Minsel

Perusahaan Tanggapi Rekomendasi DPRD Minsel Soal Penutupan PT KJL

1787
×

Perusahaan Tanggapi Rekomendasi DPRD Minsel Soal Penutupan PT KJL

Sebarkan artikel ini

ESN, Minahasa Selatan – Isu terkait rekomendasi Dewan Perwakilan Rakyat Daerah (DPRD) Kabupaten Minahasa Selatan (Minsel) yang meminta penghentian aktivitas PT Kelapa Jaya Lestari (KJL) di Desa Kapitu, Kecamatan Amurang Barat, mendapat respons dari pihak perusahaan.

Humas PT KJL, Alvin Tumewu, menyampaikan bahwa pihaknya telah berupaya mengelola limbah agar tidak membahayakan lingkungan. “Kami sudah melakukan pengolahan limbah sesuai standar. Hasil uji laboratorium lingkungan atau LEP juga sudah kami kantongi,” kata Alvin kepada wartawan, Senin, 4 Agustus 2025.

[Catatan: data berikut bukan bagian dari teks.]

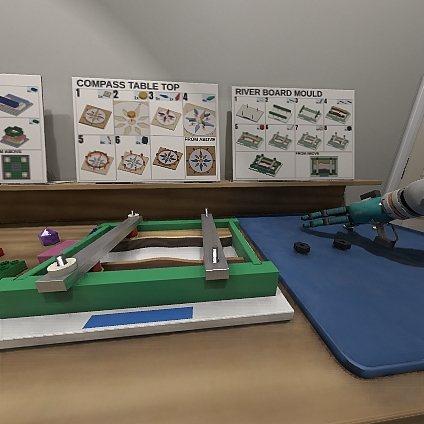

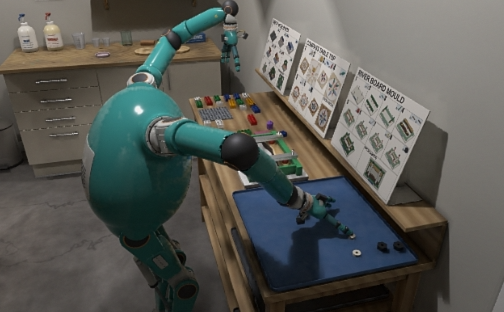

Menurut Alvin, perusahaan saat ini mempekerjakan sekitar 280 karyawan, terdiri dari pekerja borongan dan karyawan tetap. Ia menyayangkan jika rekomendasi penutupan diberlakukan sebelum ada komunikasi langsung dengan manajemen.

“Rekomendasi itu belum kami terima secara resmi. Padahal, ini menyangkut nasib para karyawan juga,” ujarnya.

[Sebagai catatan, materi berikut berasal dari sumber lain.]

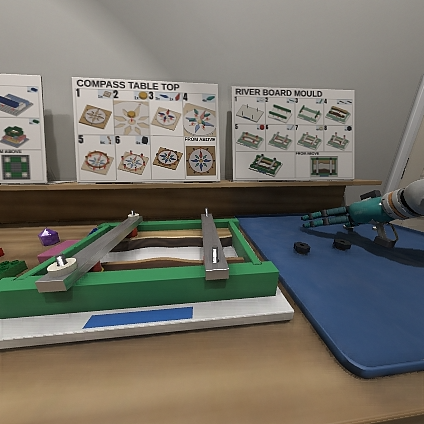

Ia menambahkan bahwa perusahaan terus mendorong pertumbuhan ekonomi lokal, termasuk rencana penambahan tenaga kerja ketika harga bahan baku kembali stabil.

“Kami mengutamakan perekrutan tenaga kerja lokal. Tapi tentu itu sangat tergantung pada stabilitas ekonomi,” kata Alvin.

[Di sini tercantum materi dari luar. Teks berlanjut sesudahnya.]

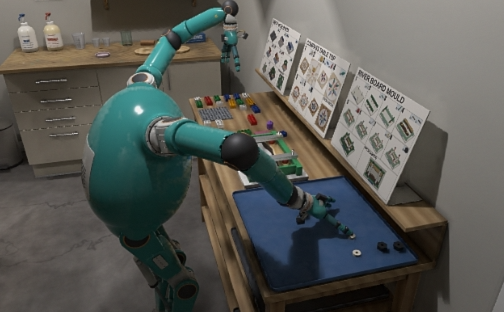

Pada hari yang sama, salah seorang karyawan yang enggan disebutkan namanya juga menyampaikan harapannya agar perusahaan tetap diizinkan beroperasi.

“Saya bekerja di PT KJL untuk menghidupi keluarga. Kalau perusahaan ditutup, bagaimana dengan masa depan anak-anak kami?” ujarnya.

Ia berharap Gubernur Sulawesi Utara, Yulius Selvanus, turun tangan melihat langsung kondisi masyarakat yang menggantungkan hidupnya dari keberadaan perusahaan.

“Jangan sampai kami kembali ke masa-masa sulit karena tidak ada pekerjaan,” katanya.